CTK simplifie la discussion en se concentrant sur deux questions clés :

  • Veut-on réduire l’empreinte carbone?
  • Veut-on s’attaquer au problème des déchets plastiques?

Oui, il existe des solutions qui font les deux—mais il faut s’attendre à payer plus cher. Si le budget est limité, qu’est-ce qui compte le plus pour votre organisation? À partir de là, CTK trouve la bonne solution matérielle.

La plus grande idée reçue? Le caractère « durable » d’un matériau dépend souvent moins du matériau lui-même que de l’infrastructure en aval. Votre région a-t-elle une bonne gestion des déchets? Des installations de tri? Les centres de recyclage ont-ils la technologie pour traiter ce matériau?

« Cet aspect-là est presque plus important que le matériau lui-même. »

C’est pourquoi CTK n’impose pas sa propre définition de la durabilité à ses clients—ils fournissent des données et aident les clients à prendre des décisions éclairées selon leur réalité locale, leur infrastructure et leurs priorités.

Le partenariat avec Boast

En tant que client de Boast qui profite des crédits d’impôt RS&DE, CTK incarne parfaitement le type d’innovation que ces programmes veulent encourager. Ils ne font pas qu’optimiser des matériaux existants—ils développent de nouveaux procédés de synthèse, s’attaquant à de vraies incertitudes technologiques sur la transformation des résidus végétaux en matériaux performants.

Daniel décrit le partenariat comme « sans accroc » et « de mieux en mieux » grâce à un accompagnement accru, des processus fluides et des délais de traitement plus courts. Mais au-delà de ça, il voit Boast comme un acteur clé de l’écosystème :

« J’ai vraiment l’impression que si j’avais d’autres questions ou des demandes hors du processus de déclaration, votre équipe ferait tout pour me mettre en contact avec les bonnes personnes. C’est presque un partenariat stratégique sur lequel je peux compter. »

Le programme RS&DE lui-même a été crucial pour la réussite de CTK. « Sans ça, on ne serait pas rendus où on est aujourd’hui, du moins pas aussi vite », souligne Daniel. Pour une entreprise lancée en 2017-2018 avec « juste une idée » de deux fondateurs sans formation en chimie ou en ingénierie, le financement gouvernemental non dilutif a été essentiel pour prolonger leur marge de manœuvre financière et accélérer la R-D.

Prochaines étapes

La priorité pour les 12 à 24 prochains mois est claire : faire passer la synthèse cellulaire du labo à la production pilote, puis viser l’échelle commerciale. CTK pourra alors fabriquer ses propres matériaux à partir de déchets, aussi proches que possible des plastiques traditionnels.

Quand ce sera fait, CTK aura atteint une vraie intégration verticale—contrôlant toute la chaîne, des résidus végétaux au produit fini, entièrement en Amérique du Nord.

Pour Daniel, le succès, c’est d’entrer dans n’importe quel magasin avec ses deux filles et de voir des produits faits à partir des matériaux CTK. « Mes enfants le font déjà parfois dans certaines chaînes de restaurants », dit-il. « C’est vraiment cool.
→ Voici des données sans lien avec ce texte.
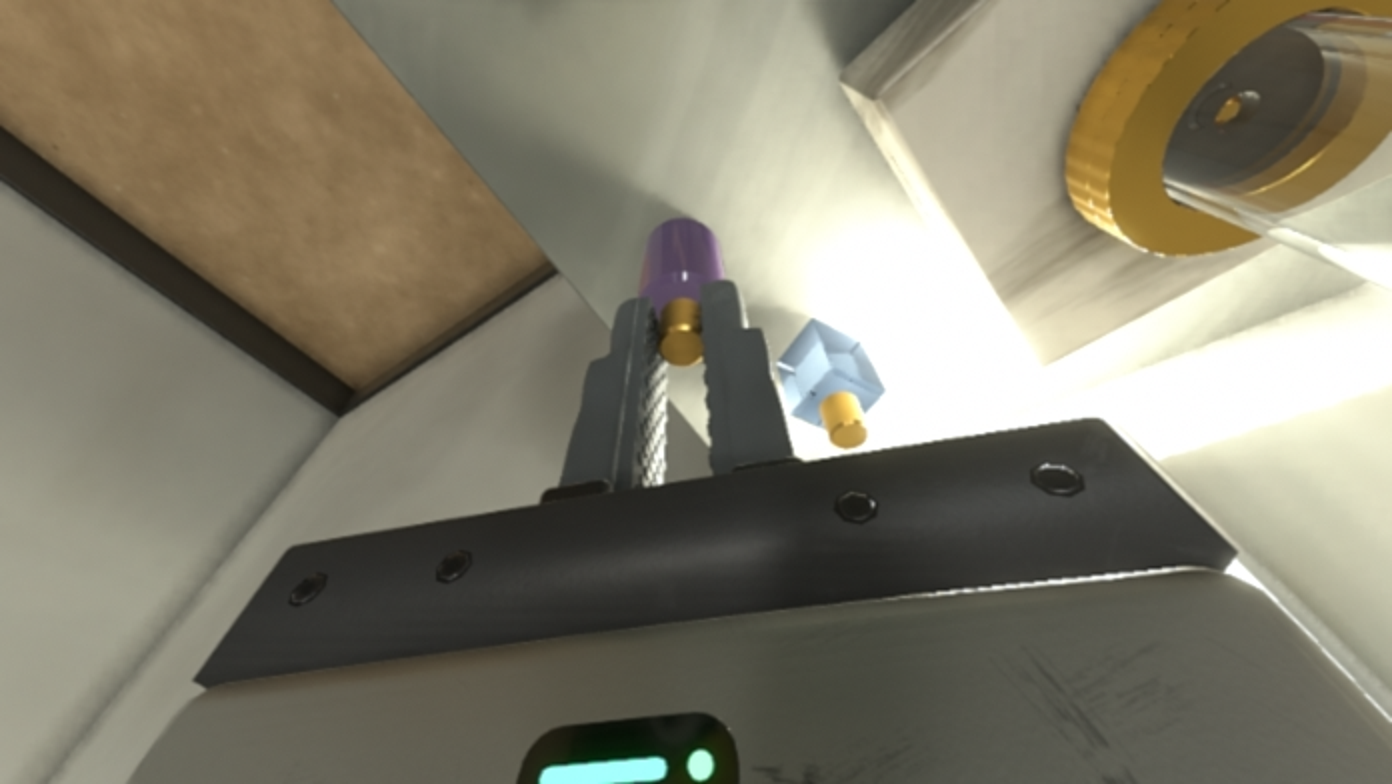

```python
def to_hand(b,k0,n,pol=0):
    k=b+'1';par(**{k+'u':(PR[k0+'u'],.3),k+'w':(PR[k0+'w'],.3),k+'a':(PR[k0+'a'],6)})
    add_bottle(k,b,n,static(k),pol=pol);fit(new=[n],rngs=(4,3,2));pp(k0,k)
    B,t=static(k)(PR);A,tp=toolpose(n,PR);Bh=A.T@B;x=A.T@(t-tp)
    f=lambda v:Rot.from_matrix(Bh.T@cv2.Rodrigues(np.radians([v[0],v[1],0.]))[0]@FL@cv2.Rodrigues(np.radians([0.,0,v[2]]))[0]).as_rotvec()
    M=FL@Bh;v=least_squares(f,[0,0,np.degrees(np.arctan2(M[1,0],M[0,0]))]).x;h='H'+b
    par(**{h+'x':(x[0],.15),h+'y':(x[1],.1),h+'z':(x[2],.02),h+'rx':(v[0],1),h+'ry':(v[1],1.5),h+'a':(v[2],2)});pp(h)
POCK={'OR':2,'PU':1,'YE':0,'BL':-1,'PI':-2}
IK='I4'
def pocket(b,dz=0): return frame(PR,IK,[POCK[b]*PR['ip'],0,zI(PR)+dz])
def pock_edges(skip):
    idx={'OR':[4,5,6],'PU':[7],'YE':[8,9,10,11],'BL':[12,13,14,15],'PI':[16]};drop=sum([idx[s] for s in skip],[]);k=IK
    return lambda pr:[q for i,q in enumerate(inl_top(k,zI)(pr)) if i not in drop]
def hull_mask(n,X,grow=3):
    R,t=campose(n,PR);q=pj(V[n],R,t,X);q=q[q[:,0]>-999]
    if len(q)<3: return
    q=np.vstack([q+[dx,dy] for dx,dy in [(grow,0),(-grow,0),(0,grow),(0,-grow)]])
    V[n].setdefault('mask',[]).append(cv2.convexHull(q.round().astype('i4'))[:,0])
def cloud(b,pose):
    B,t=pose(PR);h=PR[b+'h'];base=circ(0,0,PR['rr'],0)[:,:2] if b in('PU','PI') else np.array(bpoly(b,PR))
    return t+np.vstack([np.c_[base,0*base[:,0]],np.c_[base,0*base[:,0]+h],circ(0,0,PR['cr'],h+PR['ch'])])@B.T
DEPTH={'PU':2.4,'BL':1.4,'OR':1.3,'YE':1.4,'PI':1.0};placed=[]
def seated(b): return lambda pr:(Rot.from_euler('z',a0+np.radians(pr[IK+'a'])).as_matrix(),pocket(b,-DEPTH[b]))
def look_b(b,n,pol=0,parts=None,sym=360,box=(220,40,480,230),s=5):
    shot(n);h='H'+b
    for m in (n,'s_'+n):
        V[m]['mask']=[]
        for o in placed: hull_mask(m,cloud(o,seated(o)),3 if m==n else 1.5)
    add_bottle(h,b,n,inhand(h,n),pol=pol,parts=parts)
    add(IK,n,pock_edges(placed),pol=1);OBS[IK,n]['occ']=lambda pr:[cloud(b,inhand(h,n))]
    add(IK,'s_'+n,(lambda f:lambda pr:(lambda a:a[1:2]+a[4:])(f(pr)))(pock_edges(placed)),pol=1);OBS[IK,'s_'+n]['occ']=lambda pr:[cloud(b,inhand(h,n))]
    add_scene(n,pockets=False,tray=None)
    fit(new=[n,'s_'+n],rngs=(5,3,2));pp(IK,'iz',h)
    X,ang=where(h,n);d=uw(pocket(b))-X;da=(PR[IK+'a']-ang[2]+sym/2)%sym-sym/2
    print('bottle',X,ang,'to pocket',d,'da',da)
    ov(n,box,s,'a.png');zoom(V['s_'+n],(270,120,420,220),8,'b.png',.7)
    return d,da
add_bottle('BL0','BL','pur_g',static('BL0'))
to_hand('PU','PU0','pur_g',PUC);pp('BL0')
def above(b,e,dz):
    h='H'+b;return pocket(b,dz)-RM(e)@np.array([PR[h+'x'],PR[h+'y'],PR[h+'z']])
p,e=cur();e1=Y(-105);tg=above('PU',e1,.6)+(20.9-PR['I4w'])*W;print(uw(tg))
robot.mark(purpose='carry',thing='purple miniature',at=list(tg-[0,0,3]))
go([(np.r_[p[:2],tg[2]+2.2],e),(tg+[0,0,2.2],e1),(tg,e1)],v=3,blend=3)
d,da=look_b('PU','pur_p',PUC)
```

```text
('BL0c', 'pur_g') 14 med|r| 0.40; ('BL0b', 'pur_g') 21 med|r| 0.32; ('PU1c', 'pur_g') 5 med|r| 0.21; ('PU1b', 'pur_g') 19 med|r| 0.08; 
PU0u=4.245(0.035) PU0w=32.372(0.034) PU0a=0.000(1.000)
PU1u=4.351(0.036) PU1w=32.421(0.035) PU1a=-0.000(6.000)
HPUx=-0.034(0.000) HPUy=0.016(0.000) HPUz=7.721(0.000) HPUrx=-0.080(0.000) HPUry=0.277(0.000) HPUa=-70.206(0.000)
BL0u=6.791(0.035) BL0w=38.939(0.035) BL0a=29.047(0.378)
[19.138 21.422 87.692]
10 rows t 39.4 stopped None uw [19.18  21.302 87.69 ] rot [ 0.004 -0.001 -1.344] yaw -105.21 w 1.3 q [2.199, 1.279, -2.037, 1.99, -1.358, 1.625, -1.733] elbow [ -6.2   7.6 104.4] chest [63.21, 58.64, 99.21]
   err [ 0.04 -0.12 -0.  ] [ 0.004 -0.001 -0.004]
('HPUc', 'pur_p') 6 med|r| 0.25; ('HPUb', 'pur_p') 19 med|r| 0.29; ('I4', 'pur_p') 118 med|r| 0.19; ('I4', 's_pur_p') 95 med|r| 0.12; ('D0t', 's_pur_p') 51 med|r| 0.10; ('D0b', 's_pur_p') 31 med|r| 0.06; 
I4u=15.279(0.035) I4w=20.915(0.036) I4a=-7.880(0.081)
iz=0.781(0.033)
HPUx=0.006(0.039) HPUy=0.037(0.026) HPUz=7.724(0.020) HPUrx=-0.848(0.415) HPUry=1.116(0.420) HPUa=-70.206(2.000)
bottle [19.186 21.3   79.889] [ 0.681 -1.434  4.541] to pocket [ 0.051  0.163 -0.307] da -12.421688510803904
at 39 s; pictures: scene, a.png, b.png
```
J’aimerais juste voir ça partout. »

À retenir

La relocalisation, c’est stratégique – Rapprocher la production des clients améliore à la fois les indicateurs de durabilité et l’efficacité d’affaires. Ne sacrifiez pas votre mission environnementale par souci de commodité opérationnelle.

Bâtissez un écosystème, pas juste des partenariats – Entourez-vous de gens qui partagent vos valeurs et votre vision à long terme. La transparence sur les marges et les coûts favorise la collaboration.
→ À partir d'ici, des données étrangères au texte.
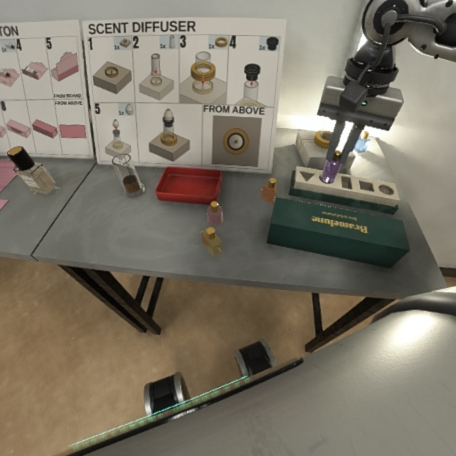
La durabilité n’est pas universelle – Aidez vos clients à comprendre les compromis entre la réduction du carbone et la gestion des déchets. Offrez des données, pas des dogmes.

Les crédits d’impôt pour la R-D propulsent l’innovation – Pour les entreprises qui font de la vraie expérimentation, des programmes comme le RS&DE peuvent vraiment prolonger leur marge de manœuvre financière et accélérer la croissance.

L’infrastructure compte autant que les matériaux – Souvent, c’est la gestion des déchets en aval qui détermine si un matériau « durable » l’est vraiment dans les faits.